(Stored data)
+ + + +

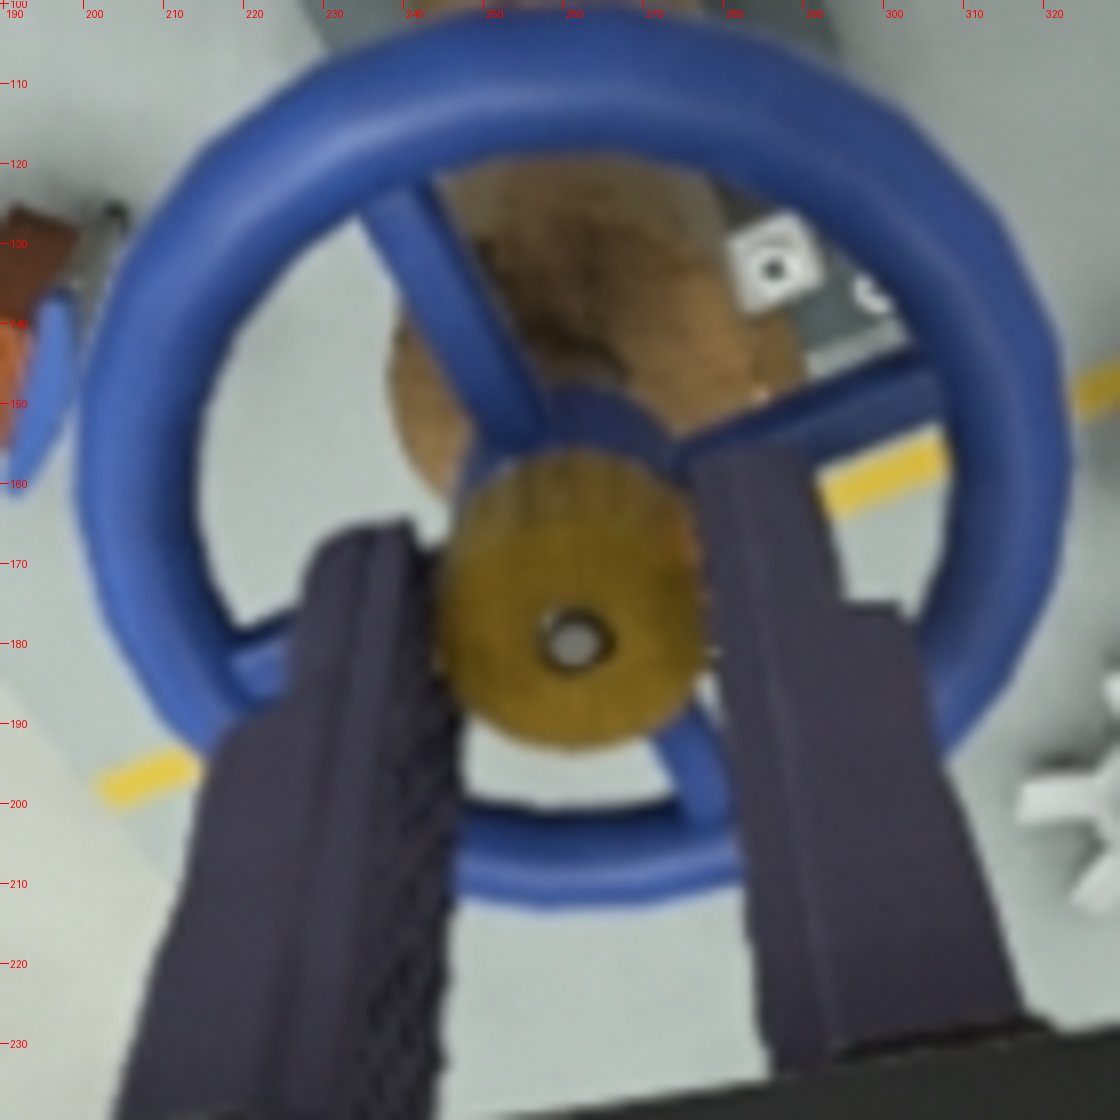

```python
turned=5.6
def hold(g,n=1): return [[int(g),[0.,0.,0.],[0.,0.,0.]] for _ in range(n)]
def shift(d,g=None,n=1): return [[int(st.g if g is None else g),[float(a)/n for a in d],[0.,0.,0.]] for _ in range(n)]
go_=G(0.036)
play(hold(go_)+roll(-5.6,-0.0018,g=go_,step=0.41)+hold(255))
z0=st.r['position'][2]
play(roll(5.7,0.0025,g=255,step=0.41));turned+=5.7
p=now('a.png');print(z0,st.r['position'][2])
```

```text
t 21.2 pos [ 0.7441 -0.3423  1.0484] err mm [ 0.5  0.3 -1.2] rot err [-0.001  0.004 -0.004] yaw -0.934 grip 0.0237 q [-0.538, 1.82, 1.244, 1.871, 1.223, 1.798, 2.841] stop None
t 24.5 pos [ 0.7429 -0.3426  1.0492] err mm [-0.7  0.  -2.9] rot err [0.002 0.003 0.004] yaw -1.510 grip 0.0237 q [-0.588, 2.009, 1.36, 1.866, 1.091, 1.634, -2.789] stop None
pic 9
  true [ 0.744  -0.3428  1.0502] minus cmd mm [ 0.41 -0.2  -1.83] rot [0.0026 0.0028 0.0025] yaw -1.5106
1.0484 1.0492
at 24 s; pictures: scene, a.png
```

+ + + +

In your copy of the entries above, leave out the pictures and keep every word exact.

```python
turned=5.6
def hold(g,n=1): return [[int(g),[0.,0.,0.],[0.,0.,0.]] for _ in range(n)]
def shift(d,g=None,n=1): return [[int(st.g if g is None else g),[float(a)/n for a in d],[0.,0.,0.]] for _ in range(n)]
go_=G(0.036)
play(hold(go_)+roll(-5.6,-0.0018,g=go_,step=0.41)+hold(255))
z0=st.r['position'][2]
play(roll(5.7,0.0025,g=255,step=0.41));turned+=5.7
p=now('a.png');print(z0,st.r['position'][2])
```

```text
t 21.2 pos [ 0.7441 -0.3423  1.0484] err mm [ 0.5  0.3 -1.2] rot err [-0.001  0.004 -0.004] yaw -0.934 grip 0.0237 q [-0.538, 1.82, 1.244, 1.871, 1.223, 1.798, 2.841] stop None
t 24.5 pos [ 0.7429 -0.3426  1.0492] err mm [-0.7  0.  -2.9] rot err [0.002 0.003 0.004] yaw -1.510 grip 0.0237 q [-0.588, 2.009, 1.36, 1.866, 1.091, 1.634, -2.789] stop None
pic 9
  true [ 0.744  -0.3428  1.0502] minus cmd mm [ 0.41 -0.2  -1.83] rot [0.0026 0.0028 0.0025] yaw -1.5106
1.0484 1.0492
at 24 s; pictures: scene, a.png
```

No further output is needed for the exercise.